Almost as well known as Common Prayer is Cradle of Prayer. It has much to recommend it:

  • An audible version of the morning and evening offices, suitable for walking, driving or other approaches to listening.

  • A rotation of sung canticles, and an opening hymn suitable for the occasion.

  • Excellent speaking and singing voices.

  • Available in podcast form, an entire week in advance.

  • An attractive, up-to-date website.

  • The option on the website (not podcast) to read along with the text of the liturgy as it is said/sung.

It has one major disadvantage: It does not support fixed holy days, except those between Christmas and Epiphany. So no Annunciation, St Matthew, Mark, Luke or John, etc. In Trinity Season or Christmas it’s usually fine, but sometimes it’s jarring when you know there’s a major feast day and it’s not mentioned.


Alternative #3: Live Daily Office

Since March 2020, St. Matthew’s has hosted a live videoconferenced worship service, twice a day, seven days a week, 365 days a year. It was initially using BlueJeans, but is now on Zoom. Of those 14 weekly services, all but one or two includes a live homily after the creed and three (sometimes four) fixed prayers.


The services require a staff of some 20 volunteers from St. Matt’s and other parishes in the Diocese of the Holy Trinity, to lead worship, respond to the prayers and psalm, and read the two Scripture lessons. It observes all the liturgical year, including fixed holy days, octaves of key holy days, and even (most difficult of all) Fall Ember Days.

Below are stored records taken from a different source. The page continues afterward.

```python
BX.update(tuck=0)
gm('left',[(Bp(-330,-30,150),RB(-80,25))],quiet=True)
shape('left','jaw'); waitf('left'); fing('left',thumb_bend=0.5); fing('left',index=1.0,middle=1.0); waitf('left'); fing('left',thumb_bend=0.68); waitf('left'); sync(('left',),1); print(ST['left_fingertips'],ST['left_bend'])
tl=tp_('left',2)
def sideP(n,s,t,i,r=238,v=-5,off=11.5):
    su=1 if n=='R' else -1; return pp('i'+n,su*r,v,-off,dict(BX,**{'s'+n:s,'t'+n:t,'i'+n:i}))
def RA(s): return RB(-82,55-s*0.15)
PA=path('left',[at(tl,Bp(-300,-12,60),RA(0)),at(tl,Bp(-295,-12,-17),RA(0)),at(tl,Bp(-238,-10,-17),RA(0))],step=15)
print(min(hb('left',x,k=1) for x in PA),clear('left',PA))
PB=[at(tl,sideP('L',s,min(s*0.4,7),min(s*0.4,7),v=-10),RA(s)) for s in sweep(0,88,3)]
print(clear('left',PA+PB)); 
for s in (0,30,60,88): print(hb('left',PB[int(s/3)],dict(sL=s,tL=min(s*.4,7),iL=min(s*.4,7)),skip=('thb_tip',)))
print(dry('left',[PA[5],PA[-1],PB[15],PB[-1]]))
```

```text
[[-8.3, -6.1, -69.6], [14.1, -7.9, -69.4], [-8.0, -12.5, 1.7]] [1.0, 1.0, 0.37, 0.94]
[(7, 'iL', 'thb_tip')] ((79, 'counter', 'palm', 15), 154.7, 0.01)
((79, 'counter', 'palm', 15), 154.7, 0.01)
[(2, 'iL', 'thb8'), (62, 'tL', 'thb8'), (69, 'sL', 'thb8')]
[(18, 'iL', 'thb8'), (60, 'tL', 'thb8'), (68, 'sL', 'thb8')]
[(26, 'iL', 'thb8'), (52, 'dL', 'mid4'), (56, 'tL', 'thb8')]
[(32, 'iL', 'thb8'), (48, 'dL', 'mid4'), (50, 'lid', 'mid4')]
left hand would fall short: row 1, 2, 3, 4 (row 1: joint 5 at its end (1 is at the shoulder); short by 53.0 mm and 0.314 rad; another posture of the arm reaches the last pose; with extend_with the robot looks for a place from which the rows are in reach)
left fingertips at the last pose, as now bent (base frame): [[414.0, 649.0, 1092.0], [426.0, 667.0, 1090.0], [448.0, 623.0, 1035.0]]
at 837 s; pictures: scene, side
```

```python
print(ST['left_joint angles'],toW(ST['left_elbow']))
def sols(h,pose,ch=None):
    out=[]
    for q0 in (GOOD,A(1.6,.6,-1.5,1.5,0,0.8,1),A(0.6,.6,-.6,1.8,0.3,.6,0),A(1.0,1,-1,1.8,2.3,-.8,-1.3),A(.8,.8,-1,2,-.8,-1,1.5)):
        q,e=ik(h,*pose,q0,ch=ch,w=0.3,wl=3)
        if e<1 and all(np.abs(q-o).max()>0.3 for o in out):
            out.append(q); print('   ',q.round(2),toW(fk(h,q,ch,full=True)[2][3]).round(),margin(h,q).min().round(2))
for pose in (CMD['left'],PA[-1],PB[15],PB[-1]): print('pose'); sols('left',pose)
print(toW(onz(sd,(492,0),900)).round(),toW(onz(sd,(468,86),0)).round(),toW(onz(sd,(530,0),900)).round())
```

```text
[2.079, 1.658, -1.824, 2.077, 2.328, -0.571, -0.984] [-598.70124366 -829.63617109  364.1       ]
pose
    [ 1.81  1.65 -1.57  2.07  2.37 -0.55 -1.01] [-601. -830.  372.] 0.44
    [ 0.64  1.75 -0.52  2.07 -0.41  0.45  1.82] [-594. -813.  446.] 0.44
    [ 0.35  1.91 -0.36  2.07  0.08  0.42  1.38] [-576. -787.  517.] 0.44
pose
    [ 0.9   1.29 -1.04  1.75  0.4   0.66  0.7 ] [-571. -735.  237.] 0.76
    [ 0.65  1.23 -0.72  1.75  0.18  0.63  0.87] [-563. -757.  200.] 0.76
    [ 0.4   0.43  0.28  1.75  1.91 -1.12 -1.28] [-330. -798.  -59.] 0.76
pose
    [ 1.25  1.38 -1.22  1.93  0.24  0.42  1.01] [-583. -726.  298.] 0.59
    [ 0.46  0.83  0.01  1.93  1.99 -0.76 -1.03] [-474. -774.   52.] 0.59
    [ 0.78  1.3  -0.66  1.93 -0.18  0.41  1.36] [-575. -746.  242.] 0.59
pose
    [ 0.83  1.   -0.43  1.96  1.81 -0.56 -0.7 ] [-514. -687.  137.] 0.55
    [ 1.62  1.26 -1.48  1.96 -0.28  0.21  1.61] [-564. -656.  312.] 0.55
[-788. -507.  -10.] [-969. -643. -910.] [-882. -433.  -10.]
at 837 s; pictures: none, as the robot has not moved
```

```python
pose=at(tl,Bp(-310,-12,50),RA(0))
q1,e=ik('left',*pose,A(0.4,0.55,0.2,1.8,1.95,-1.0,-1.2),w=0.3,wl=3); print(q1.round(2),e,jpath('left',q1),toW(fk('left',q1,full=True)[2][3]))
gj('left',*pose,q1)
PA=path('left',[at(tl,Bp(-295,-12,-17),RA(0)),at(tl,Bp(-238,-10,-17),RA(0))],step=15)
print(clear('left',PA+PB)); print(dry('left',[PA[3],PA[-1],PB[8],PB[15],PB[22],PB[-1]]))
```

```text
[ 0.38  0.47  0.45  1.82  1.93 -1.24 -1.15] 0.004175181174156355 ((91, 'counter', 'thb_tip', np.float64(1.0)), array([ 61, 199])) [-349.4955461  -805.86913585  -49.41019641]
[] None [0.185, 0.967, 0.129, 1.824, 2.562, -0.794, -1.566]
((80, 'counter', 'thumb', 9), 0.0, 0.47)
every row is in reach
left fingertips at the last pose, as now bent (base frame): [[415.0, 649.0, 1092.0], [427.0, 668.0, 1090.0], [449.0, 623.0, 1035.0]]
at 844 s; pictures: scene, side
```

There are two related disadvantages:

  • It happens at 7:30 am and 4:30 pm PT, which works for Pacific and Mountain time but may not work for Central and Eastern time zones

  • The live service is posted to the podcast an hour or two after it was live. So it works for someone who wants to do the service at 10am, 7pm or the next day, but not (say) 30 minutes after it ran

The St. Matt‘s offices also use an extended lectionary, adding more verses to OT readings outside high season (but rarely on Sundays). These extended lectionary readings are now available as the alternate reading on Anglican Hours.


Bp. Scarlett preaching a homily at Morning Prayer on August 28.
Bp. Scarlett preaching a homily at Morning Prayer on August 28.

Alternative #4

Update Oct 16: Attending this week’s ACC/ACA synod, a reader pointed out another alternative that presents both the fixed and variable text for each day’s Morning and Evening Prayer: CommonPrayerOnline.com.


This website is officially maintained by the Anglican Province of America, and presents each office using the 1928 BCP psalter and the KJV scripture readings. Having visited the site, it seems to be a direct replacement for CommonPrayer.org (except that it still works).